Малкольм обратил внимание, что Бад незаметно осматривается, проверяя, нет ли за ними хвоста. Он тоже огляделся – кажется, все чисто. Шлезингер свернул в переулок, отпер обшарпанную зеленую дверь, вошел, впустил Малкольма и снова запер дверь на замок.
– Он совсем плох. Думаю, долго не протянет. Нам наверх.
Поднимаясь по лестнице следом за Шлезингером, Малкольм пытался вспомнить, кто же этот Тед Картрайт. Он уже слышал это имя… кто-то где-то произнес его со шведским акцентом, и еще была какая-то неразборчивая надпись карандашом на клочке бумаге… Ага, вот оно!
– Ташбулак? – спросил он. – Директор исследовательской станции?
– Именно. Он приехал вчера вечером. Уж и не знаю, каким чудом добрался. Тут безопасно, и мы смогли нанять медсестру и стенографистку. Но ты должен услышать все из первых рук. Ну, вот мы и пришли.
Еще одна дверь, еще один замок, и они вошли в маленькую, чисто прибранную квартирку. Молодая женщина в темно-синей форме мерила температуру изможденному мужчине, лежавшему под простыней на узкой кровати. Глаза его были закрыты, лоб – в каплях испарины, лицо обожжено солнцем. Деймон-дрозд, усталый, весь в пыли, сидел на валике в изголовье кровати. Аста прыгнула к птице и о чем-то с ней зашепталась.

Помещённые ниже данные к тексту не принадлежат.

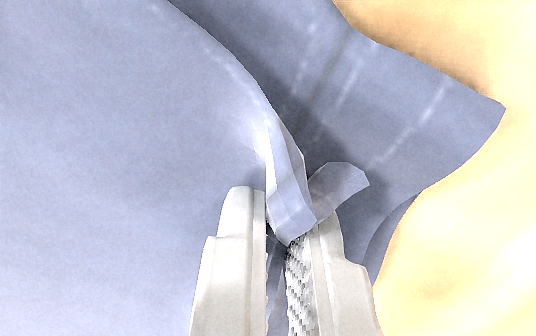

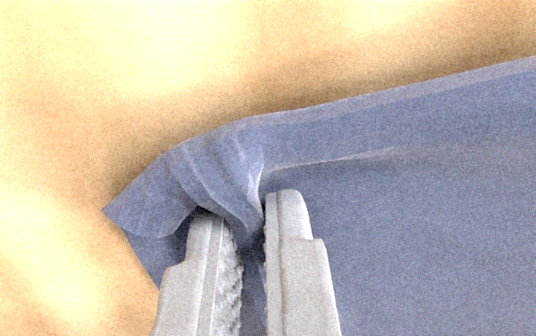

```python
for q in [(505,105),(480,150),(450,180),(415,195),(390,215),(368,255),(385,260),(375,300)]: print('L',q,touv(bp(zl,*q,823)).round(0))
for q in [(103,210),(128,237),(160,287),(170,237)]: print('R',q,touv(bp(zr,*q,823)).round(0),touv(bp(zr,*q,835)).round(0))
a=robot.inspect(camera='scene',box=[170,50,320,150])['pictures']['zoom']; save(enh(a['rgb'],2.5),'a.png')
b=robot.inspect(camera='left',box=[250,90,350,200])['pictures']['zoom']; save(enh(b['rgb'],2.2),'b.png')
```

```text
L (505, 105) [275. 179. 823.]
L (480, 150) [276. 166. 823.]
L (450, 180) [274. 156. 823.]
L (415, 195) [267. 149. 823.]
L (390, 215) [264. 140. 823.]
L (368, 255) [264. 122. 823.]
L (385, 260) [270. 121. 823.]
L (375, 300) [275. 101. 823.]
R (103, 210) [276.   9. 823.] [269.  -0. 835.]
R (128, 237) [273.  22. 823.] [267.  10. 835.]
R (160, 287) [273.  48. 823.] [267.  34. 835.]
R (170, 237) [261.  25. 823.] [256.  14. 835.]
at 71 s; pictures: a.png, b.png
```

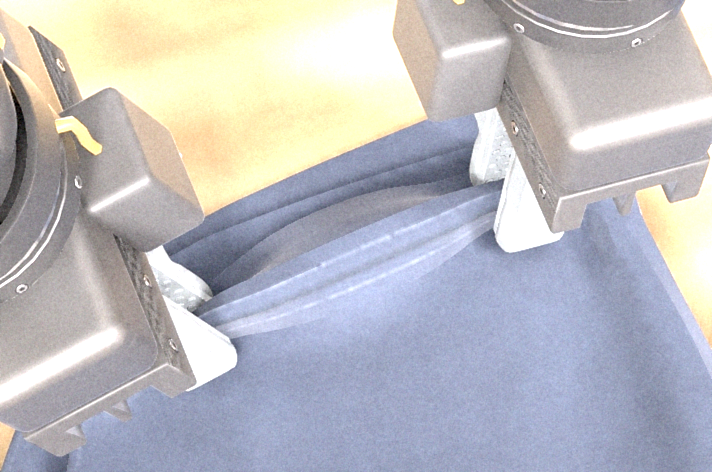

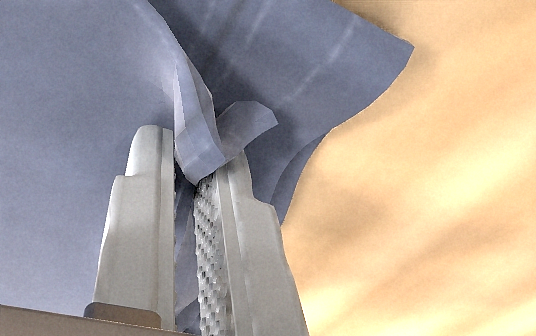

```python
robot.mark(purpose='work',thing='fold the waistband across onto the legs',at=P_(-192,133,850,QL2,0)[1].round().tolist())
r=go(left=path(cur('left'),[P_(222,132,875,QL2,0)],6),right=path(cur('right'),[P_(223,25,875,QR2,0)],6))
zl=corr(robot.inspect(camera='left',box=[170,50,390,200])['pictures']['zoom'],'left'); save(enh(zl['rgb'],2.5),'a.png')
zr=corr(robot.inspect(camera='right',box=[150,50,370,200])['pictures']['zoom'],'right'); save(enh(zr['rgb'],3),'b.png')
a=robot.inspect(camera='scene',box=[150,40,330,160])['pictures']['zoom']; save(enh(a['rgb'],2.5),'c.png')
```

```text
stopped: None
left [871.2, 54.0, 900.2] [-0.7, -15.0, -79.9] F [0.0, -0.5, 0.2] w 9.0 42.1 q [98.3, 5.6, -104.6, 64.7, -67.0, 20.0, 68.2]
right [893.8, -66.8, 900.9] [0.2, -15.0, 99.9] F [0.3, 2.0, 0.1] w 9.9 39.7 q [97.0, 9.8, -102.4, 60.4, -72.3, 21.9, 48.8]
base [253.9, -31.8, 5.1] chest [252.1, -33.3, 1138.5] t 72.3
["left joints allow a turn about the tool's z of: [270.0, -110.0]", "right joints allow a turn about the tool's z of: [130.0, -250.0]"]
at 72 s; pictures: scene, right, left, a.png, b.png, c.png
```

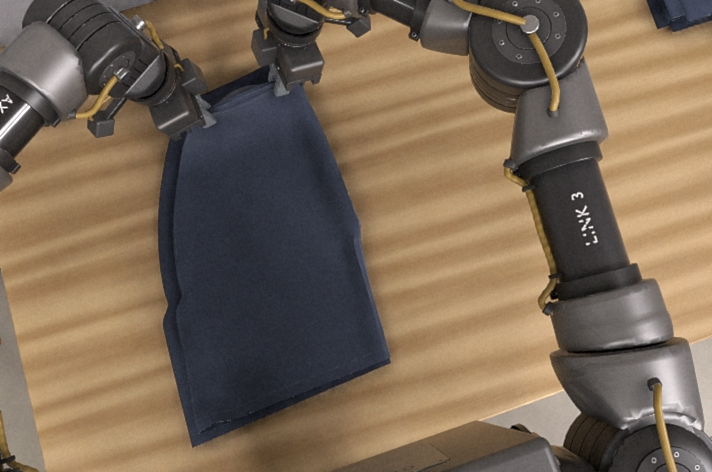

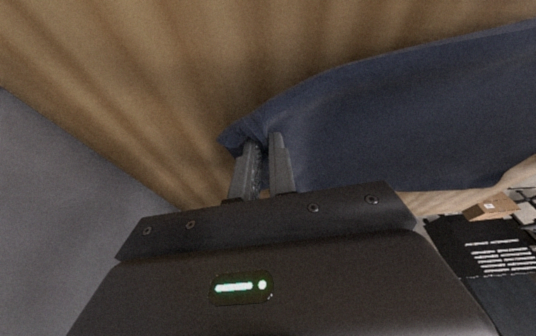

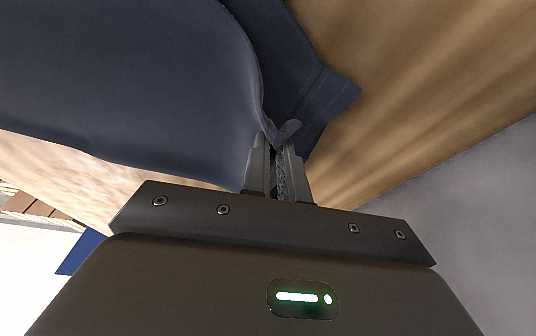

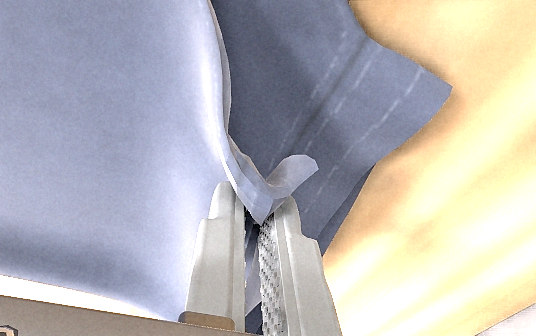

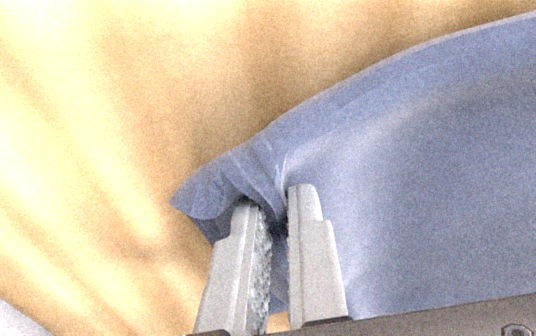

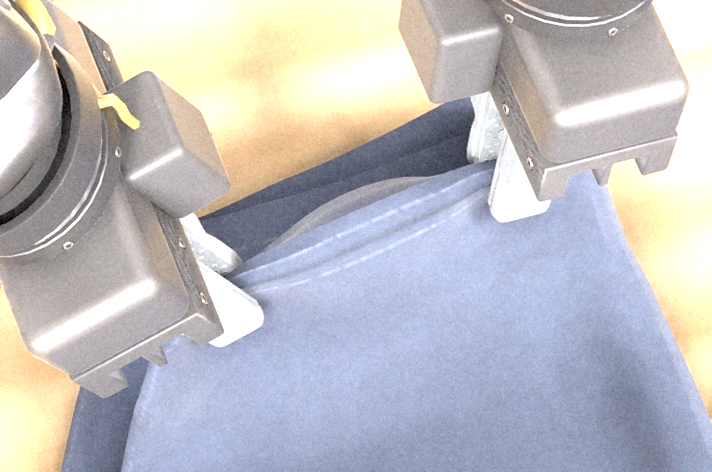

– Ему не лучше? – тихо спросил Бад.
Медсестра покачала головой.
– Доктор Картрайт! – окликнул Малкольм.
Мужчина открыл налитые кровью глаза. Взгляд его метался, ни на чем не задерживаясь дольше, чем на секунду, и Малкольм усомнился, видит ли Картрайт вообще хоть что-нибудь.
Медсестра отложила термометр, сделала запись в карточке и, уступив Малкольму стул, отошла к столу, на котором были аккуратно расставлены коробочки с лекарствами и медицинскими инструментами. Малкольм сел и снова обратился к больному:
– Доктор Картрайт, я друг Люси Арнольд, вашей коллеги из Оксфорда. Меня зовут Малкольм Полстед. Вы меня слышите?